We’ve also listened to feedback and made enhancements to Windows 7 BitLocker to provide a better experience for IT Pros and for end users. One of the simple enhancements we made is to right-click enable the BitLocker protection of a disk volume. Now I can go to Windows Explorer and right click any disk volume, including my removable BitLocker To Go volumes, and encrypt them right there without having to go to the Control Panel.

Another big change was the addition of Data Recovery Agent (DRA) support for all protected volumes. The DRA is a certificate-based data recovery agent that can be utilized to recover the contents of any BitLocker protected volume. Since the group policy settings are separate for Operating System Drives, Fixed Data Drives, and Removable Data Drives, customers have flexibility in how they want to configure their recovery options for the different threats that each separate drive type may experience.

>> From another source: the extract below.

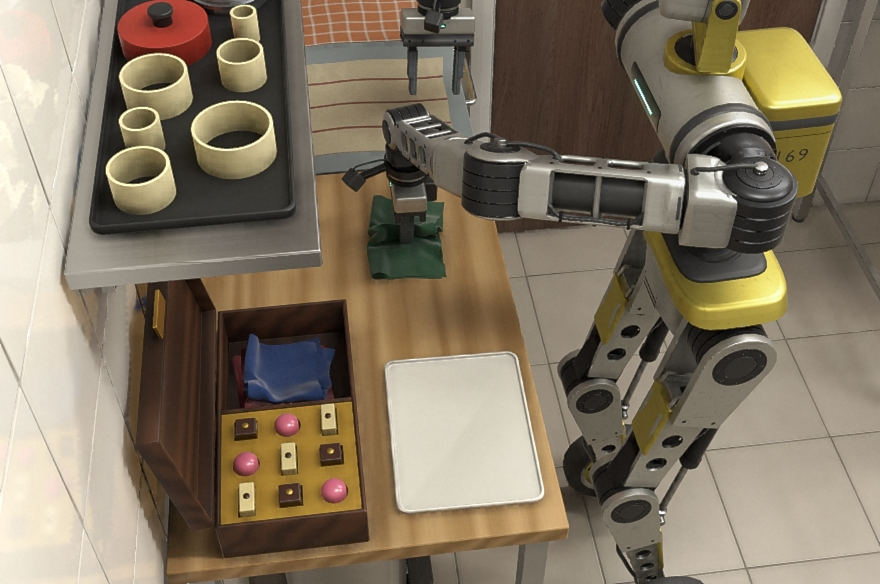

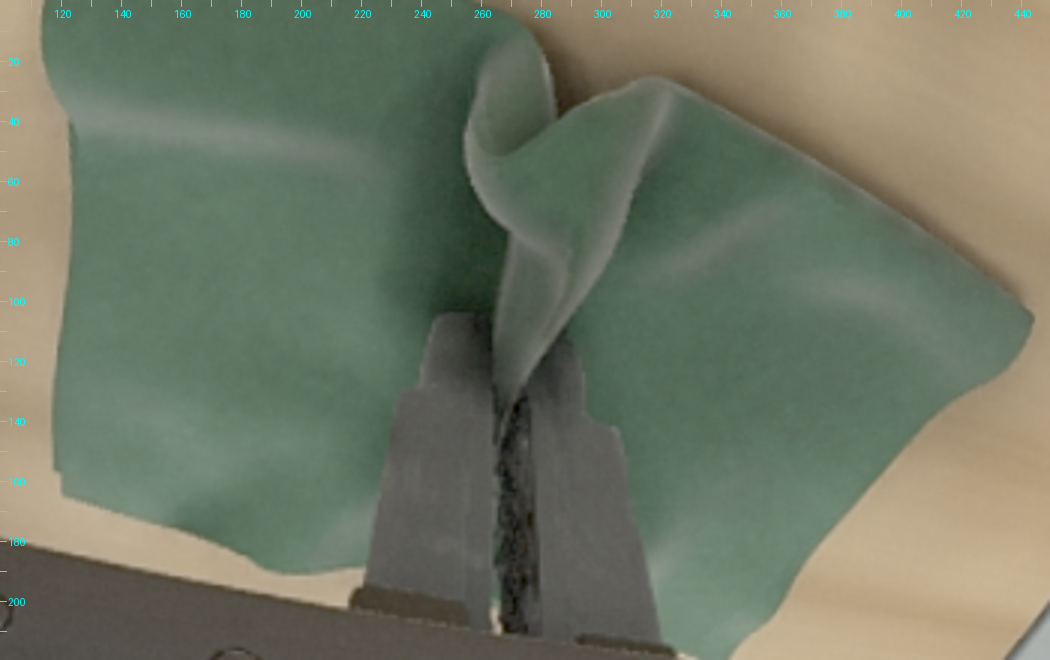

With BitLocker and BitLocker To Go, enterprises can rest assured that their information and data is secure, no matter where their employees are working. I know I feel better knowing my laptop and all of my USB sticks are protected!

Internet Explorer 8

I know folks are more concerned than ever about protecting themselves while online, particularly form identity theft, malware, and other potentially dangerous online threats. I feel like we have done a lot in the platform and the security technologies we have been talking about this week (Firewall, DirectAccess, BitLocker To Go and AppLocker) are a part of the protection equation. But Internet Explorer 8 is also another huge piece of the equation as users spend more time online, in their browsers. IE 8 is the most secure web browser on the market and provides another, vital layer of defense against online threats.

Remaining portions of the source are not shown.